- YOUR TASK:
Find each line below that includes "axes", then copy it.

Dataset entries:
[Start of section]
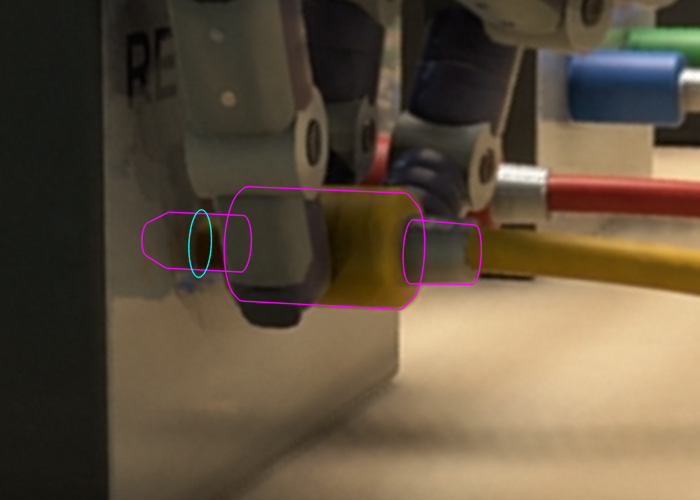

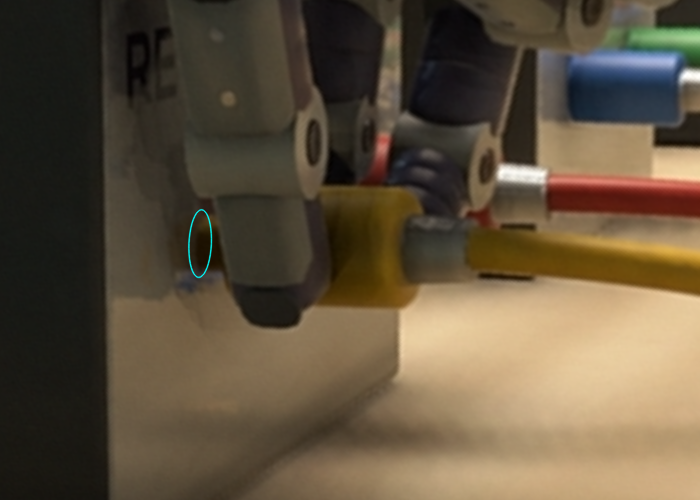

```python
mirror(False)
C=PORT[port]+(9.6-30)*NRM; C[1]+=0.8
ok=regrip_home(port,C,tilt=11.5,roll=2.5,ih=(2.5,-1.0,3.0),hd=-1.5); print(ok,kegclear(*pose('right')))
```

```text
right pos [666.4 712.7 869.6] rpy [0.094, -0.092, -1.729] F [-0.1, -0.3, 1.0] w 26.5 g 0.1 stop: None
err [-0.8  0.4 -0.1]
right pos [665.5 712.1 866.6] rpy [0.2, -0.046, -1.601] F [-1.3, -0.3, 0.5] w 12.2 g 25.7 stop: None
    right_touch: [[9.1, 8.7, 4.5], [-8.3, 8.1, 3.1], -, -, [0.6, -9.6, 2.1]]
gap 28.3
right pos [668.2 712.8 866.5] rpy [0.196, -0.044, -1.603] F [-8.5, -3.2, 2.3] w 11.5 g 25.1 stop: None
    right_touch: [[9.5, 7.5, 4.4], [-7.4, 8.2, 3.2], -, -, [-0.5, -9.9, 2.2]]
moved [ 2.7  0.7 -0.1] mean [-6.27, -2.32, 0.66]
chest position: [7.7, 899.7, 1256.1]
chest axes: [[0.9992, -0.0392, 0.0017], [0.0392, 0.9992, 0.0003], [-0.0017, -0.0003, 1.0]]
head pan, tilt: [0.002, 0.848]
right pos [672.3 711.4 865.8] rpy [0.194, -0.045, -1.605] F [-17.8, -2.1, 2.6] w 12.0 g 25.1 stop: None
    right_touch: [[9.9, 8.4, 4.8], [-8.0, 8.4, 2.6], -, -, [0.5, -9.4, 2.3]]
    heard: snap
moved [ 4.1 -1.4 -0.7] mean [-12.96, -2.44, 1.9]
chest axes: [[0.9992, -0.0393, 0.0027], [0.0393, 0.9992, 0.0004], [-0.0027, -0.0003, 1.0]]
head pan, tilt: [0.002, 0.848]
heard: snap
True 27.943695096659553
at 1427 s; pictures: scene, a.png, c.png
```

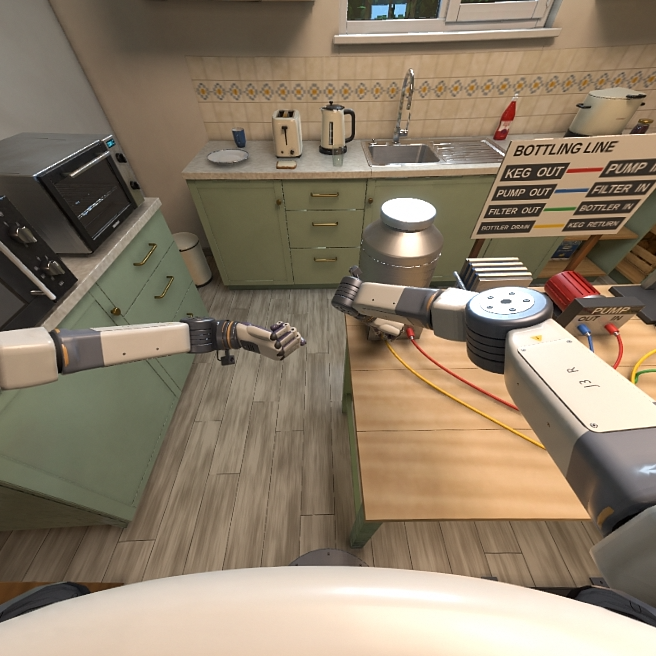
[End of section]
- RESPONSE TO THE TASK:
chest axes: [[0.9992, -0.0392, 0.0017], [0.0392, 0.9992, 0.0003], [-0.0017, -0.0003, 1.0]]
chest axes: [[0.9992, -0.0393, 0.0027], [0.0393, 0.9992, 0.0004], [-0.0027, -0.0003, 1.0]]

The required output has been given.